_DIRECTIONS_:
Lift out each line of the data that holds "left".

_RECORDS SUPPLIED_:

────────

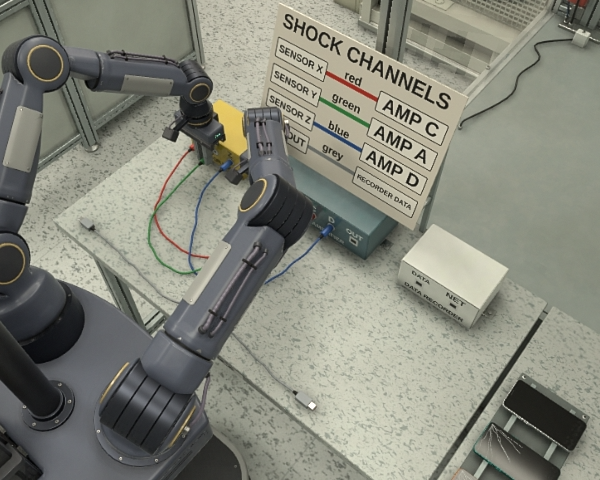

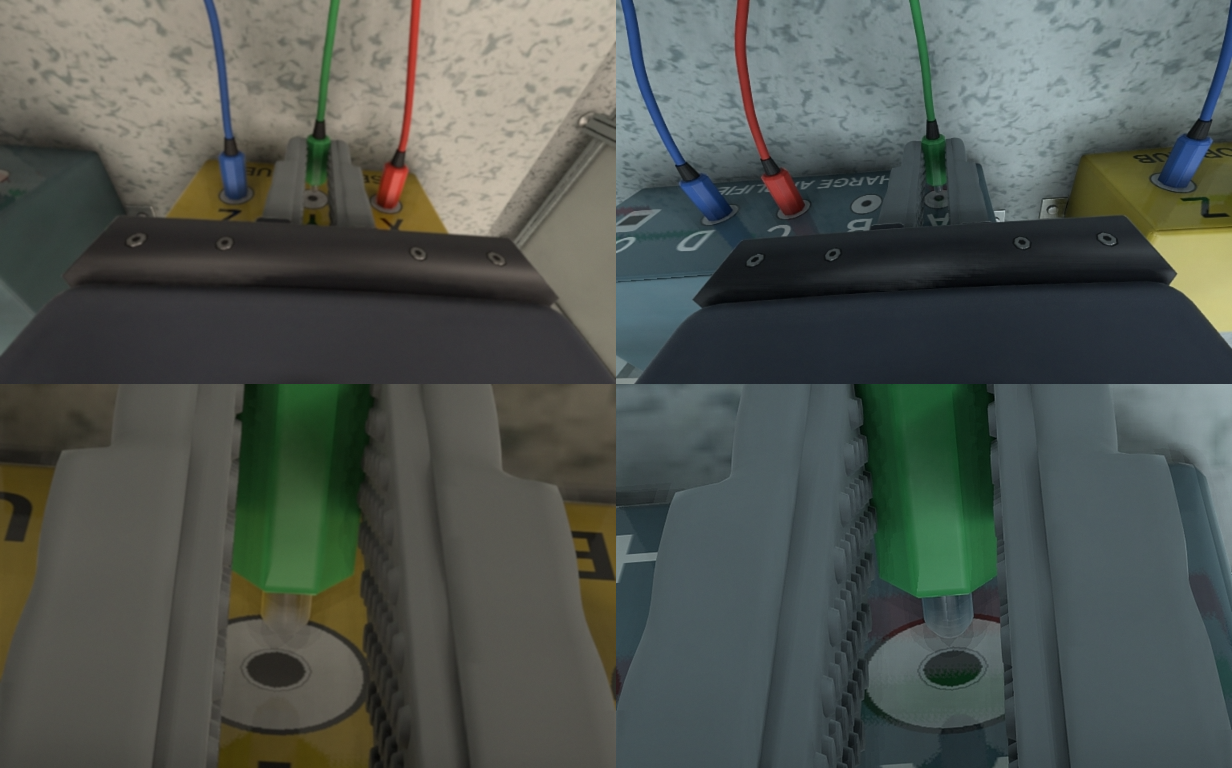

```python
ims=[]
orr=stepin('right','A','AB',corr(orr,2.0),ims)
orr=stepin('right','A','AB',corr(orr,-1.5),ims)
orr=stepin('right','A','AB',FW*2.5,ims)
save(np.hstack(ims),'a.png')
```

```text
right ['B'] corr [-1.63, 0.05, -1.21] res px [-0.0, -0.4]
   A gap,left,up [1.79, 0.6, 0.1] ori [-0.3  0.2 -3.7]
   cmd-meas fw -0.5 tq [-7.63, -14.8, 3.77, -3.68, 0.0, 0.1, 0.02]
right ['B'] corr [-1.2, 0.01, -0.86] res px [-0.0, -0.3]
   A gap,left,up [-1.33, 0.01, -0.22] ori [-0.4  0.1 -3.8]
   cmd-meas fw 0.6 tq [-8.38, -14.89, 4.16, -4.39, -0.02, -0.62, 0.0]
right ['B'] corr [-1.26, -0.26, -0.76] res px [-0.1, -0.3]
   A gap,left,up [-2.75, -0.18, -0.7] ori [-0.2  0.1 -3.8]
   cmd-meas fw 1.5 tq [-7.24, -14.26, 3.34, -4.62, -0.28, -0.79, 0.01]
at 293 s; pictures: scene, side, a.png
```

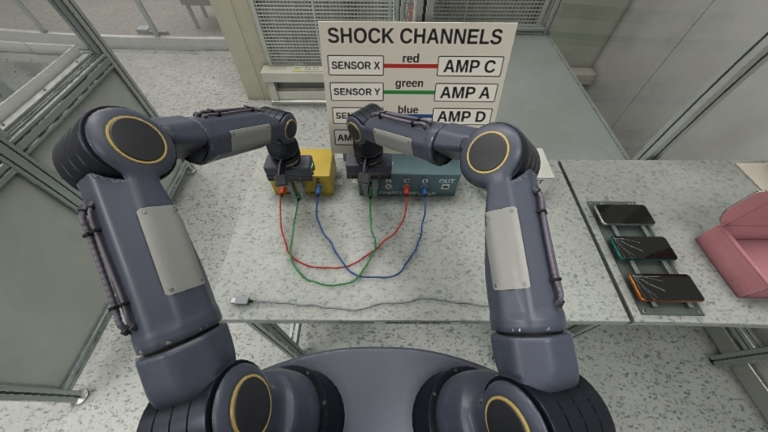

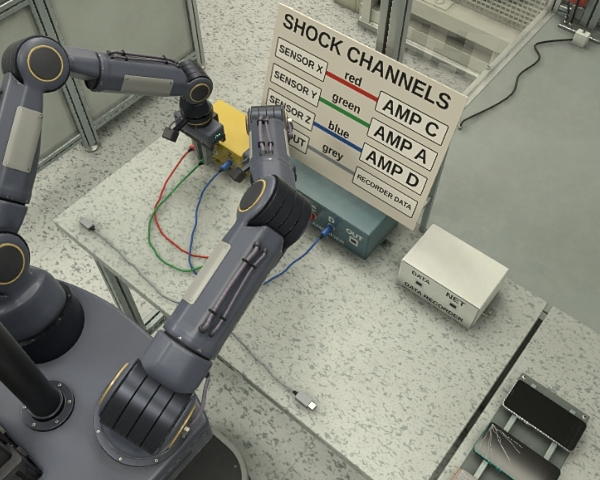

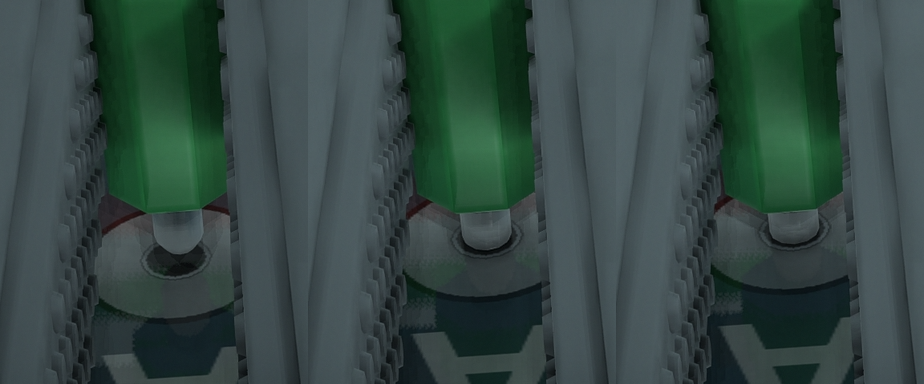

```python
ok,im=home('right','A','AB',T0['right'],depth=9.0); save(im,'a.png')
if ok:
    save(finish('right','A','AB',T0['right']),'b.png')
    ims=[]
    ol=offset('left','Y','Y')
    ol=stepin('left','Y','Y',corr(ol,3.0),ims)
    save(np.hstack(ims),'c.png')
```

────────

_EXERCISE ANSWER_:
   A gap,left,up [1.79, 0.6, 0.1] ori [-0.3  0.2 -3.7]
   A gap,left,up [-1.33, 0.01, -0.22] ori [-0.4  0.1 -3.8]
   A gap,left,up [-2.75, -0.18, -0.7] ori [-0.2  0.1 -3.8]
    ol=offset('left','Y','Y')
    ol=stepin('left','Y','Y',corr(ol,3.0),ims)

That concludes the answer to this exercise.